I just criticized a porno's use of editing. Film school is ruining me.
I've been here 20 minutes and some creepy old man told me he wanted to know what my insides felt like. I hate gay bars.
That's what you get for fucking someone nicknamed "wiggle worm"
I don't care how hot he got, I can't get past the PTSD flashbacks of the first time he fingered me
We just took turns doing keg stands. 27 is way too old for this. Out of 5 of us, our best time was 9 seconds.
Drunk yoga at 11 am turned into me sitting on the couch making fun of the girl in the instructional video. By the way, what the fuck is a third eye?
Go to a building you've never been before and take a shit. It's marvelous
Don't be offended, the only thing I'm attracted to right now is snack cakes and chicken wings.
Doing coke by yourself isn't as fun. Even when you're watching a James Franco movie.
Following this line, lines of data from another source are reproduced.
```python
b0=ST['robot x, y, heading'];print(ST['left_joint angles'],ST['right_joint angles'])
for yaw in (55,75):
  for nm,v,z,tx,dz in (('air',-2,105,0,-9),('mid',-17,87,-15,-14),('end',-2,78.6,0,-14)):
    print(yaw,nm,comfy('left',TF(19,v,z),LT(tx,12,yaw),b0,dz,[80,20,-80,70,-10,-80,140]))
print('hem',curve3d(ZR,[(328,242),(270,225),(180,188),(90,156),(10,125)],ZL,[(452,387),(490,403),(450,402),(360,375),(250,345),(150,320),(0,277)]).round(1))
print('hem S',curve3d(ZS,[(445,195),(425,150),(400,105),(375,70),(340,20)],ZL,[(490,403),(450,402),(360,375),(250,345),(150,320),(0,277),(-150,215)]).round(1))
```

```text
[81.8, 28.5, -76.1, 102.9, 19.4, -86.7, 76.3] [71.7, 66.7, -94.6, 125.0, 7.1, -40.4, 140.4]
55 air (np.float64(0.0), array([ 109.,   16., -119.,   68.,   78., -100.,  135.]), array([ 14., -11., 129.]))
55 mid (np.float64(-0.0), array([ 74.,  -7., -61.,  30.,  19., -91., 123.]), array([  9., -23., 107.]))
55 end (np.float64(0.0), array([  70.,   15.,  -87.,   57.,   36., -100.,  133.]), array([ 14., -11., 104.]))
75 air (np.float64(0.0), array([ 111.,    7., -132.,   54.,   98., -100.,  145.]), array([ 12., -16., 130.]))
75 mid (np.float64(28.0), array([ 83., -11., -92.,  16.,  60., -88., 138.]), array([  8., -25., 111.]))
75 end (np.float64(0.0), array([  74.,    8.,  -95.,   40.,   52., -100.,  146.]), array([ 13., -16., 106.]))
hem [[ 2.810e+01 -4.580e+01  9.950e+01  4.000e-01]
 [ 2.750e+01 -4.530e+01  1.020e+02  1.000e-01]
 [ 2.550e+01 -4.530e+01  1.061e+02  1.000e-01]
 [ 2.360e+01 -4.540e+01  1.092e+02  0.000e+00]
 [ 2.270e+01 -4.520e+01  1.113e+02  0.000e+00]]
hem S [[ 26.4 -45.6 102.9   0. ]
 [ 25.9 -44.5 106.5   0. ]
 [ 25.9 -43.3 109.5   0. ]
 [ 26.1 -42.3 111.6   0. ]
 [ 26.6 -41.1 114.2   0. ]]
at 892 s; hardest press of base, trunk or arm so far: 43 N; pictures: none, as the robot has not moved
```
I just swiped right for a guy on Tinder solely because it looked like he was holding Zoboomafoo
He noticed my new Lipstick so later tonight it's going to be on his dick.
For real his Facebook page says he studied "sexual arts" at some random college I've never heard of. You've been warned.
he high fived his dick after we had sex
We found you with your penis in the vacum hose crying softly...
you were shouting "me peeing on him is the closest he'll EVER get to my vagina!"